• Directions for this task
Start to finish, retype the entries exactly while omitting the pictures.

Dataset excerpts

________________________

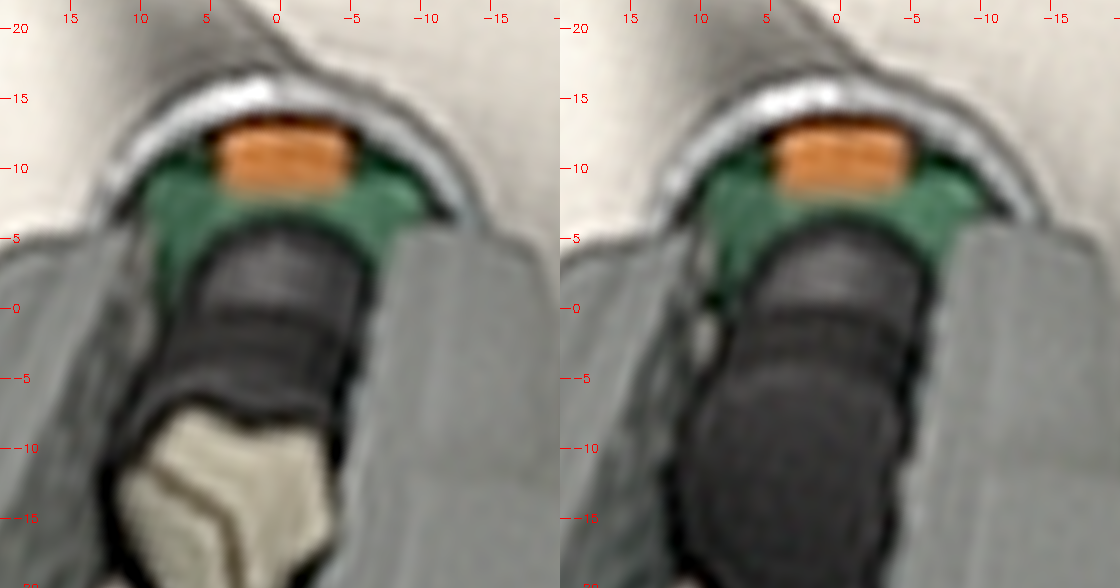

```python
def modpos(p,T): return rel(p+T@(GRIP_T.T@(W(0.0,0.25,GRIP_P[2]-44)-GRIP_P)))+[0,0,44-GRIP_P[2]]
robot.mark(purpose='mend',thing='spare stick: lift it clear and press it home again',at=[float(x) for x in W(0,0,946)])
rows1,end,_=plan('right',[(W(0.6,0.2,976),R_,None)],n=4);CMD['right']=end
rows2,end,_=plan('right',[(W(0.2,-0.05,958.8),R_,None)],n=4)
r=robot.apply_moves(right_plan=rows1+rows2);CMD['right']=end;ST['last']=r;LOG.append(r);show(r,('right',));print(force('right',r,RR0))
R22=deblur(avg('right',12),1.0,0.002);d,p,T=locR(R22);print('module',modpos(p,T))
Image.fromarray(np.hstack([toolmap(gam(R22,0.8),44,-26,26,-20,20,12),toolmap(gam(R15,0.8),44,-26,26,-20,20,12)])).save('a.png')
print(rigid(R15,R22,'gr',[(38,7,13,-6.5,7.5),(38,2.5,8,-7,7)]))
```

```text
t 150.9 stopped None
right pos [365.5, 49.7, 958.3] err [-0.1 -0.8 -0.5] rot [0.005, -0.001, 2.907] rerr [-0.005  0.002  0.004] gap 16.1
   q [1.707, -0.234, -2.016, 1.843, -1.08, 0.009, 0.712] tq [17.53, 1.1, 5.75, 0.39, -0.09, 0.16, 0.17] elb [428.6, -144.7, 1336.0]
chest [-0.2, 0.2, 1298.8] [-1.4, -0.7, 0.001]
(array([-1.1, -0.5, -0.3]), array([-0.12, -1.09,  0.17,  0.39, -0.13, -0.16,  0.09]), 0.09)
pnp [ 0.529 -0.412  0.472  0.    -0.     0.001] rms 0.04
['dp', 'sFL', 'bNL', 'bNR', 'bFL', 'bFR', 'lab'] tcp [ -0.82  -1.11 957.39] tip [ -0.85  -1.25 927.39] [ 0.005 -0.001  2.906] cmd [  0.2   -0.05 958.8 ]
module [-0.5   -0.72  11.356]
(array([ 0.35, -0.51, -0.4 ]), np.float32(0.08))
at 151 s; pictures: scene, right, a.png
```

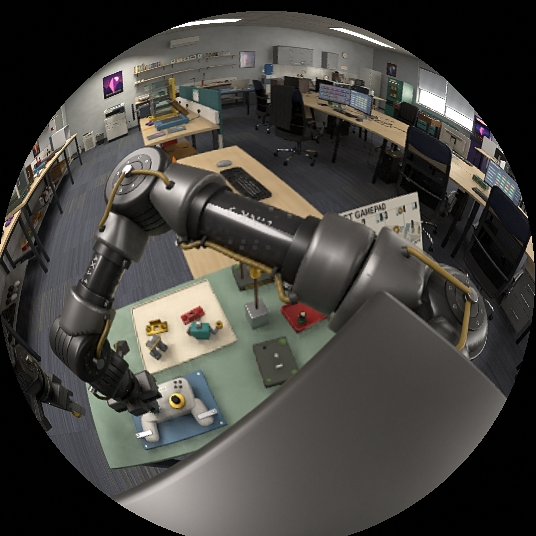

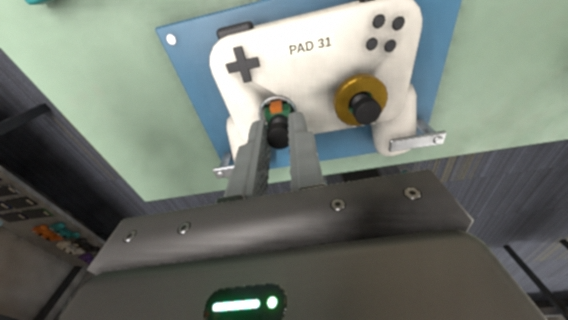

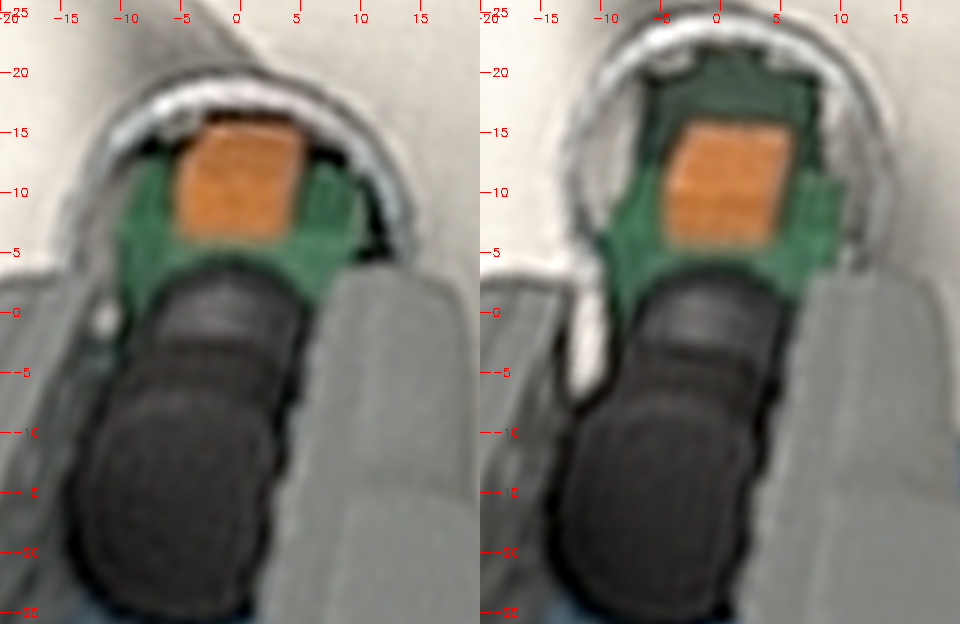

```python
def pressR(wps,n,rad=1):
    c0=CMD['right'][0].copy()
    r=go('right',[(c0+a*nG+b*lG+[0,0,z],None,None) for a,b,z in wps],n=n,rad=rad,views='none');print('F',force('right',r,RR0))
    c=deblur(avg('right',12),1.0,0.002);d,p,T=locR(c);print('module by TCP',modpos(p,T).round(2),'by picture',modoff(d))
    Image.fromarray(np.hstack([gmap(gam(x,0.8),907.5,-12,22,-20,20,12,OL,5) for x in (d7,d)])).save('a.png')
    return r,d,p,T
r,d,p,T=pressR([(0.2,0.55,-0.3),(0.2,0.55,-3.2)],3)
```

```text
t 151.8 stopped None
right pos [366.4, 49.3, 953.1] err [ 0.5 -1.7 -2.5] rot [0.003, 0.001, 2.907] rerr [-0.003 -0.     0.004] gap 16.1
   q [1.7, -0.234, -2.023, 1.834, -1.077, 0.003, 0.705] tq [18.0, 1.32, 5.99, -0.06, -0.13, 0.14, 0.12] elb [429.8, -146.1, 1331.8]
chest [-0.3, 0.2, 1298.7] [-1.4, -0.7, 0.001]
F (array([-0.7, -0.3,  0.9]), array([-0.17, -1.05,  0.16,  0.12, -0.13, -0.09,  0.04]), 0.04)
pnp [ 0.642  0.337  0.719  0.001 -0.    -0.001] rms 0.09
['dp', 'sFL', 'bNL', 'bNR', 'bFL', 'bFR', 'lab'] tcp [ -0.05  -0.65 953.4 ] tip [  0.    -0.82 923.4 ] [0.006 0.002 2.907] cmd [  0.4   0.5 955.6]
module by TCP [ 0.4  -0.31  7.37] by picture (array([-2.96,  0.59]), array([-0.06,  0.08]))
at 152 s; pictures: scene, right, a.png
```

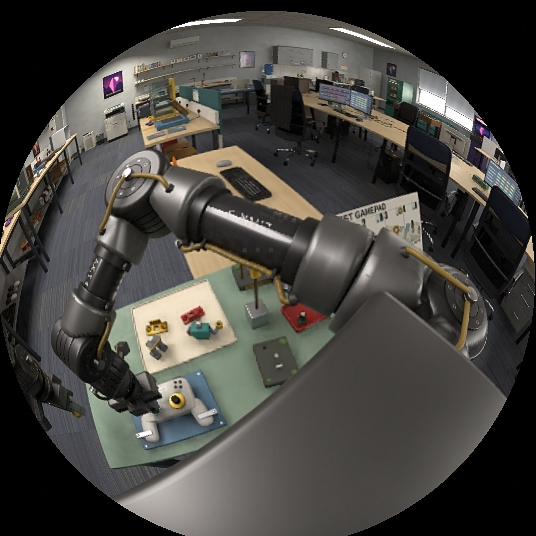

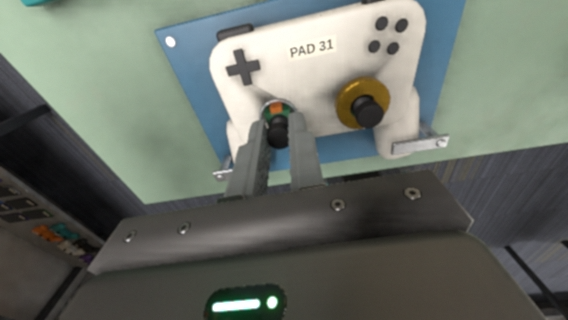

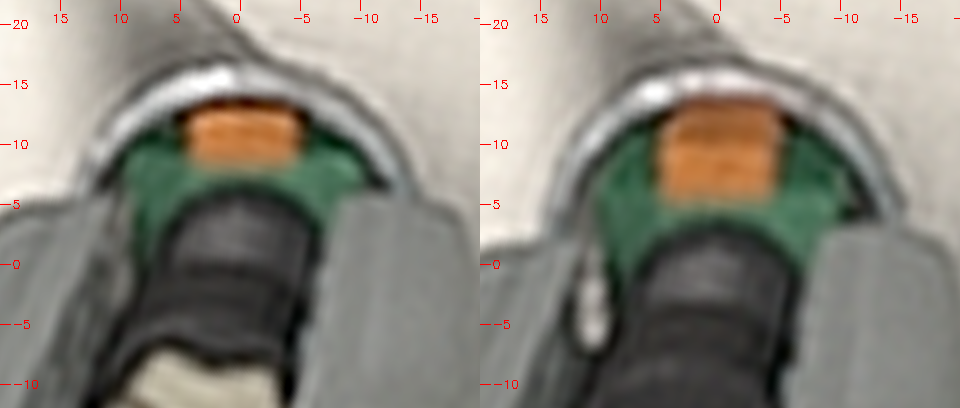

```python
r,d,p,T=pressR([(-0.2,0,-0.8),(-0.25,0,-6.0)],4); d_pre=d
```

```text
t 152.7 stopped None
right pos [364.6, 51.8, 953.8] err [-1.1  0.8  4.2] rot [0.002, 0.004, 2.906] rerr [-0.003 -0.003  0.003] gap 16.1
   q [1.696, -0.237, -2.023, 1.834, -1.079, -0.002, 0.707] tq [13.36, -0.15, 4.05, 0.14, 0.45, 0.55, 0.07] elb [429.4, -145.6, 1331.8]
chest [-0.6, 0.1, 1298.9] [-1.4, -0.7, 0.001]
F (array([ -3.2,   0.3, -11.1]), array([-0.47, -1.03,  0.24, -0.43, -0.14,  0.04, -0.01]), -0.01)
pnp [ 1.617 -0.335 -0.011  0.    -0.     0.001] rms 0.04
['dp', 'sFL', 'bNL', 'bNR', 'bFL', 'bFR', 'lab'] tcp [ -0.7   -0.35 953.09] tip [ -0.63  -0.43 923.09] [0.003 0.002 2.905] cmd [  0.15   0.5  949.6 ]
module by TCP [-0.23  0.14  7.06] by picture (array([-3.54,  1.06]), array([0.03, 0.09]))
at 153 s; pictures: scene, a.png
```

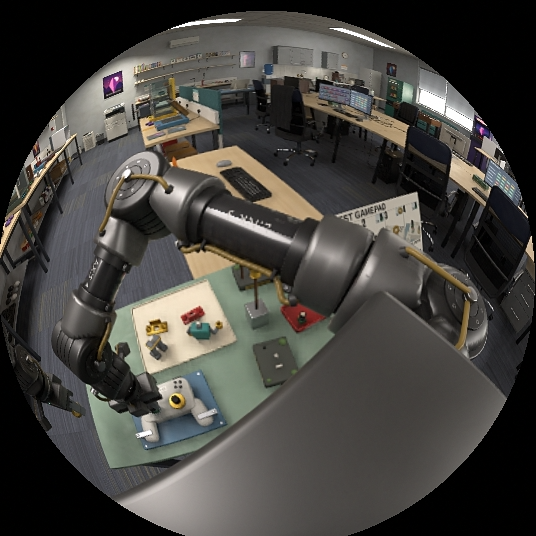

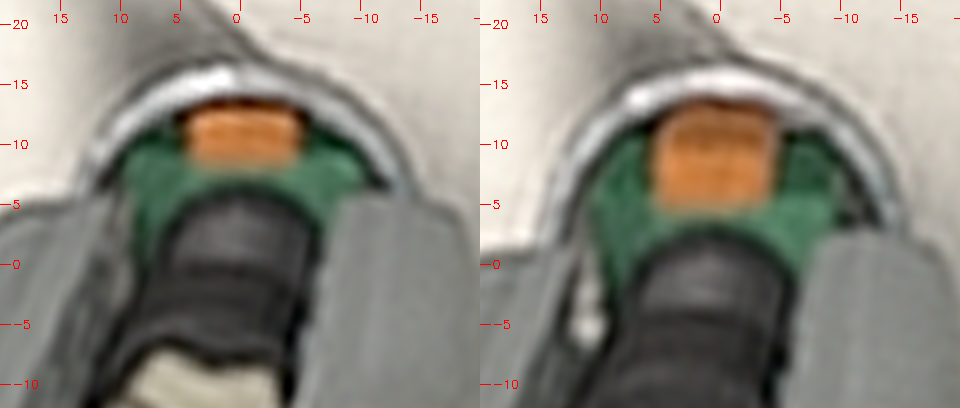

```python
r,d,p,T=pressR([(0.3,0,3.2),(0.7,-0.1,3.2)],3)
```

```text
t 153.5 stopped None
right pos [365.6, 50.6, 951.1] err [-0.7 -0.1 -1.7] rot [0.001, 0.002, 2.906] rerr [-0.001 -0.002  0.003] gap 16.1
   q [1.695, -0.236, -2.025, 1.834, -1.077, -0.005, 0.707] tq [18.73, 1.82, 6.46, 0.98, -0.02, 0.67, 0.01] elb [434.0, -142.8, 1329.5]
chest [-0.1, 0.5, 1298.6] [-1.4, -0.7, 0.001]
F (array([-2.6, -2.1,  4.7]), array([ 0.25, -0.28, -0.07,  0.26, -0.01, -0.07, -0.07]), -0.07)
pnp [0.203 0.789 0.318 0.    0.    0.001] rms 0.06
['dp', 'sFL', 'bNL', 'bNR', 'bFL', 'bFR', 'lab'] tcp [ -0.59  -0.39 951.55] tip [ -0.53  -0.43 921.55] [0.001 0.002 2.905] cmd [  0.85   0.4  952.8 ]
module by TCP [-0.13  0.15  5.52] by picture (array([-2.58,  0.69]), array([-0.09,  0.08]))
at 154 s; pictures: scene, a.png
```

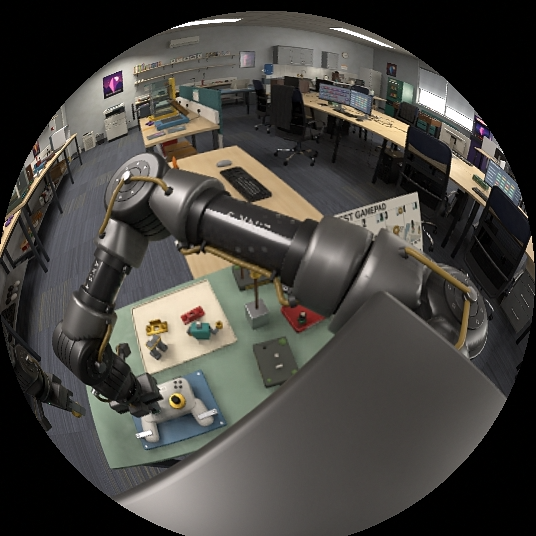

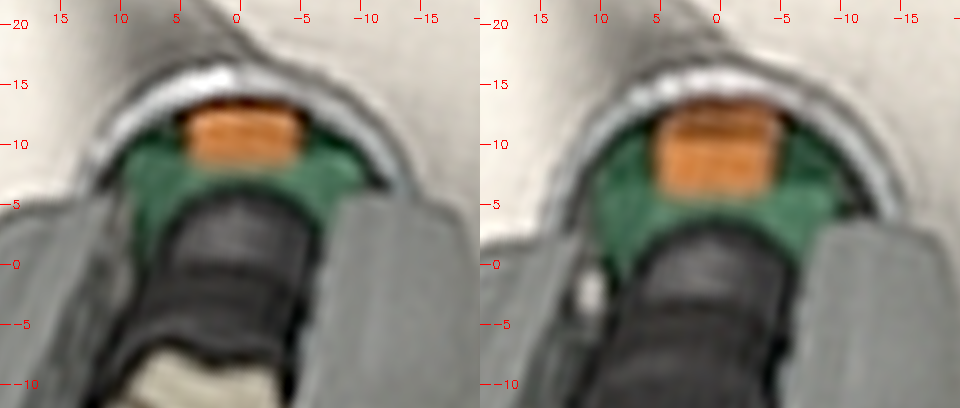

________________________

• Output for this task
```python
def modpos(p,T): return rel(p+T@(GRIP_T.T@(W(0.0,0.25,GRIP_P[2]-44)-GRIP_P)))+[0,0,44-GRIP_P[2]]
robot.mark(purpose='mend',thing='spare stick: lift it clear and press it home again',at=[float(x) for x in W(0,0,946)])
rows1,end,_=plan('right',[(W(0.6,0.2,976),R_,None)],n=4);CMD['right']=end
rows2,end,_=plan('right',[(W(0.2,-0.05,958.8),R_,None)],n=4)
r=robot.apply_moves(right_plan=rows1+rows2);CMD['right']=end;ST['last']=r;LOG.append(r);show(r,('right',));print(force('right',r,RR0))
R22=deblur(avg('right',12),1.0,0.002);d,p,T=locR(R22);print('module',modpos(p,T))
Image.fromarray(np.hstack([toolmap(gam(R22,0.8),44,-26,26,-20,20,12),toolmap(gam(R15,0.8),44,-26,26,-20,20,12)])).save('a.png')
print(rigid(R15,R22,'gr',[(38,7,13,-6.5,7.5),(38,2.5,8,-7,7)]))
```

```text
t 150.9 stopped None
right pos [365.5, 49.7, 958.3] err [-0.1 -0.8 -0.5] rot [0.005, -0.001, 2.907] rerr [-0.005  0.002  0.004] gap 16.1
   q [1.707, -0.234, -2.016, 1.843, -1.08, 0.009, 0.712] tq [17.53, 1.1, 5.75, 0.39, -0.09, 0.16, 0.17] elb [428.6, -144.7, 1336.0]
chest [-0.2, 0.2, 1298.8] [-1.4, -0.7, 0.001]
(array([-1.1, -0.5, -0.3]), array([-0.12, -1.09,  0.17,  0.39, -0.13, -0.16,  0.09]), 0.09)
pnp [ 0.529 -0.412  0.472  0.    -0.     0.001] rms 0.04
['dp', 'sFL', 'bNL', 'bNR', 'bFL', 'bFR', 'lab'] tcp [ -0.82  -1.11 957.39] tip [ -0.85  -1.25 927.39] [ 0.005 -0.001  2.906] cmd [  0.2   -0.05 958.8 ]
module [-0.5   -0.72  11.356]
(array([ 0.35, -0.51, -0.4 ]), np.float32(0.08))
at 151 s; pictures: scene, right, a.png
```




```python
def pressR(wps,n,rad=1):
    c0=CMD['right'][0].copy()
    r=go('right',[(c0+a*nG+b*lG+[0,0,z],None,None) for a,b,z in wps],n=n,rad=rad,views='none');print('F',force('right',r,RR0))
    c=deblur(avg('right',12),1.0,0.002);d,p,T=locR(c);print('module by TCP',modpos(p,T).round(2),'by picture',modoff(d))
    Image.fromarray(np.hstack([gmap(gam(x,0.8),907.5,-12,22,-20,20,12,OL,5) for x in (d7,d)])).save('a.png')
    return r,d,p,T
r,d,p,T=pressR([(0.2,0.55,-0.3),(0.2,0.55,-3.2)],3)
```

```text
t 151.8 stopped None
right pos [366.4, 49.3, 953.1] err [ 0.5 -1.7 -2.5] rot [0.003, 0.001, 2.907] rerr [-0.003 -0.     0.004] gap 16.1
   q [1.7, -0.234, -2.023, 1.834, -1.077, 0.003, 0.705] tq [18.0, 1.32, 5.99, -0.06, -0.13, 0.14, 0.12] elb [429.8, -146.1, 1331.8]
chest [-0.3, 0.2, 1298.7] [-1.4, -0.7, 0.001]
F (array([-0.7, -0.3,  0.9]), array([-0.17, -1.05,  0.16,  0.12, -0.13, -0.09,  0.04]), 0.04)
pnp [ 0.642  0.337  0.719  0.001 -0.    -0.001] rms 0.09
['dp', 'sFL', 'bNL', 'bNR', 'bFL', 'bFR', 'lab'] tcp [ -0.05  -0.65 953.4 ] tip [  0.    -0.82 923.4 ] [0.006 0.002 2.907] cmd [  0.4   0.5 955.6]
module by TCP [ 0.4  -0.31  7.37] by picture (array([-2.96,  0.59]), array([-0.06,  0.08]))
at 152 s; pictures: scene, right, a.png
```




```python
r,d,p,T=pressR([(-0.2,0,-0.8),(-0.25,0,-6.0)],4); d_pre=d
```

```text
t 152.7 stopped None
right pos [364.6, 51.8, 953.8] err [-1.1  0.8  4.2] rot [0.002, 0.004, 2.906] rerr [-0.003 -0.003  0.003] gap 16.1
   q [1.696, -0.237, -2.023, 1.834, -1.079, -0.002, 0.707] tq [13.36, -0.15, 4.05, 0.14, 0.45, 0.55, 0.07] elb [429.4, -145.6, 1331.8]
chest [-0.6, 0.1, 1298.9] [-1.4, -0.7, 0.001]
F (array([ -3.2,   0.3, -11.1]), array([-0.47, -1.03,  0.24, -0.43, -0.14,  0.04, -0.01]), -0.01)
pnp [ 1.617 -0.335 -0.011  0.    -0.     0.001] rms 0.04
['dp', 'sFL', 'bNL', 'bNR', 'bFL', 'bFR', 'lab'] tcp [ -0.7   -0.35 953.09] tip [ -0.63  -0.43 923.09] [0.003 0.002 2.905] cmd [  0.15   0.5  949.6 ]
module by TCP [-0.23  0.14  7.06] by picture (array([-3.54,  1.06]), array([0.03, 0.09]))
at 153 s; pictures: scene, a.png
```



```python
r,d,p,T=pressR([(0.3,0,3.2),(0.7,-0.1,3.2)],3)
```

```text
t 153.5 stopped None
right pos [365.6, 50.6, 951.1] err [-0.7 -0.1 -1.7] rot [0.001, 0.002, 2.906] rerr [-0.001 -0.002  0.003] gap 16.1
   q [1.695, -0.236, -2.025, 1.834, -1.077, -0.005, 0.707] tq [18.73, 1.82, 6.46, 0.98, -0.02, 0.67, 0.01] elb [434.0, -142.8, 1329.5]
chest [-0.1, 0.5, 1298.6] [-1.4, -0.7, 0.001]
F (array([-2.6, -2.1,  4.7]), array([ 0.25, -0.28, -0.07,  0.26, -0.01, -0.07, -0.07]), -0.07)
pnp [0.203 0.789 0.318 0.    0.    0.001] rms 0.06
['dp', 'sFL', 'bNL', 'bNR', 'bFL', 'bFR', 'lab'] tcp [ -0.59  -0.39 951.55] tip [ -0.53  -0.43 921.55] [0.001 0.002 2.905] cmd [  0.85   0.4  952.8 ]
module by TCP [-0.13  0.15  5.52] by picture (array([-2.58,  0.69]), array([-0.09,  0.08]))
at 154 s; pictures: scene, a.png
```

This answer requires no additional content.